How Eagle softball is handling national hype
Senior Bradie Fillmore braced herself for Eagle’s first practice this spring.
Every member of the Mustangs’ varsity team plays club softball, and Eagle returned all but one starter from a year ago. But nine months had passed since Eagle won the 5A state title, and she knows the first time on the diamond is always rough, especially in the field.
Instead, the Mustangs whipped the ball around the field, showing no signs of rust or a championship hangover.
“We were totally fine, and it felt like we just picked up where we left off,” Fillmore said. “It just clicked. We felt like we never stopped playing with each other.”
Unfortunately for the rest of the Treasure Valley, the Mustangs have yet to stop pummeling opponents. Eagle is 21-0 overall and 14-0 in the 5A Southern Idaho Conference, making the defending state champs 51-1 since the start of the 2015 season.
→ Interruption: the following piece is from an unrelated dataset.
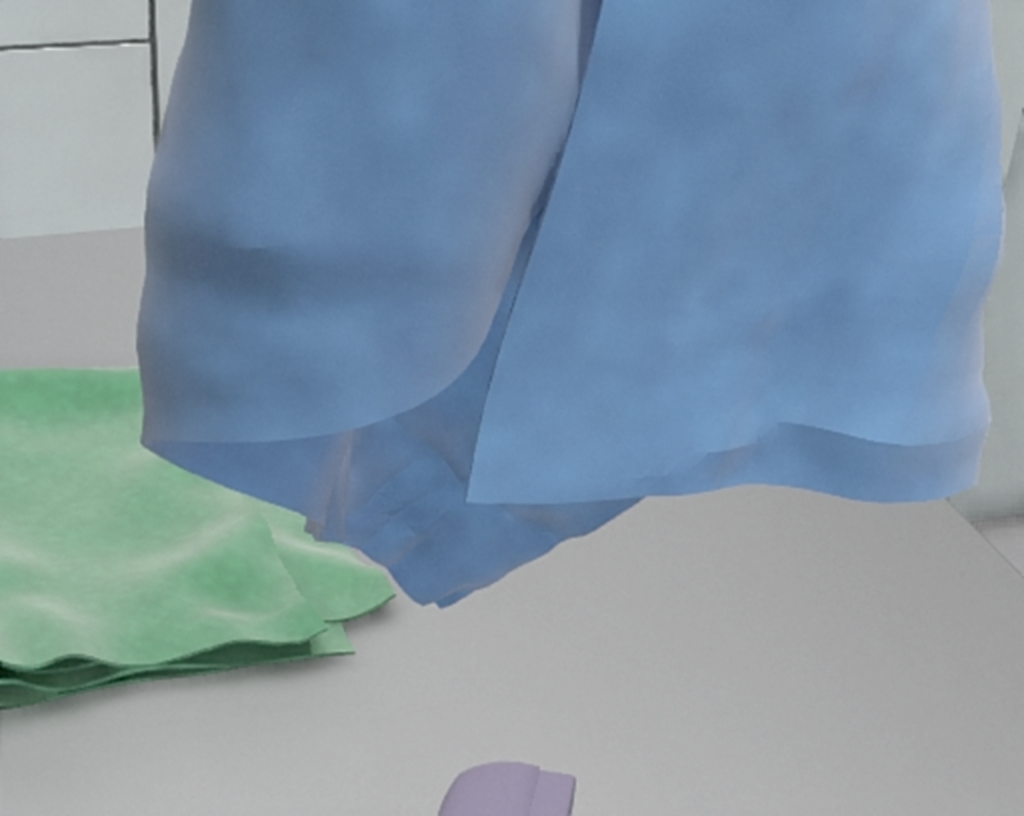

Eagle’s dominance has grabbed national attention. The Mustangs rank second in a pair of national polls: the CBS MaxPreps Xcellent 25 and the The USA TODAY High School Sports/ National Fastpitch Coaches Association Super 25.
12.1 Average margin of victory for Eagle since the start of the 2015 season.
Those rankings typically fall to schools from warm-weather states that play year round. But Eagle’s jaw-dropping numbers and its roster full of college talent have forced national outlets to turn their attention to Idaho.
“We probably wouldn’t put up 20 runs on the top 10 teams in the nation, but I think we could hang with them,” said Eagle coach Nicole Rollins, who took over the program after former coach Doug Corta died in the offseason after battling a brain tumor.
“I think the girls are handling it well. At first, it was exciting. And it’s exciting for the people who didn’t see it and weren’t a part of it last year.”
Fillmore said she gets recognized at the gas station if she’s wearing Eagle softball gear. But after entering the MaxPreps rankings midway through last season, finishing 2015 as the No. 10 team in the nation and steadily climbing throughout the spring, Fillmore said the Mustangs are used to extra eyes on them.
“The national attention is awesome,” said Fillmore, who committed to Cal after her freshman season. “It’s great for the Valley and all the other kids here. But I think we try to not let it get to us, because that’s not the most important thing. In the end, we won’t play those other teams and it’s based on stats. What matters now is our high school season and our ultimate goal of winning state.”
Eagle remains the clear favorite to repeat as state champion. The Mustangs average 13.6 runs per game while hitting .463 as a team, led by Fillmore’s .750 batting average (all stats before Thursday’s game). Eight players have belted at least one home run.
“One through eight right now are swinging well, and they can all hit a home run,” Rollins said. “It’s great to walk Bradie Fillmore, but then you have Martha (Tooley) following her. And if Martha doesn’t hit it out, Hailey Fisher hit a grand slam in the state title game for us. Every one of them has the potential if they’re on.”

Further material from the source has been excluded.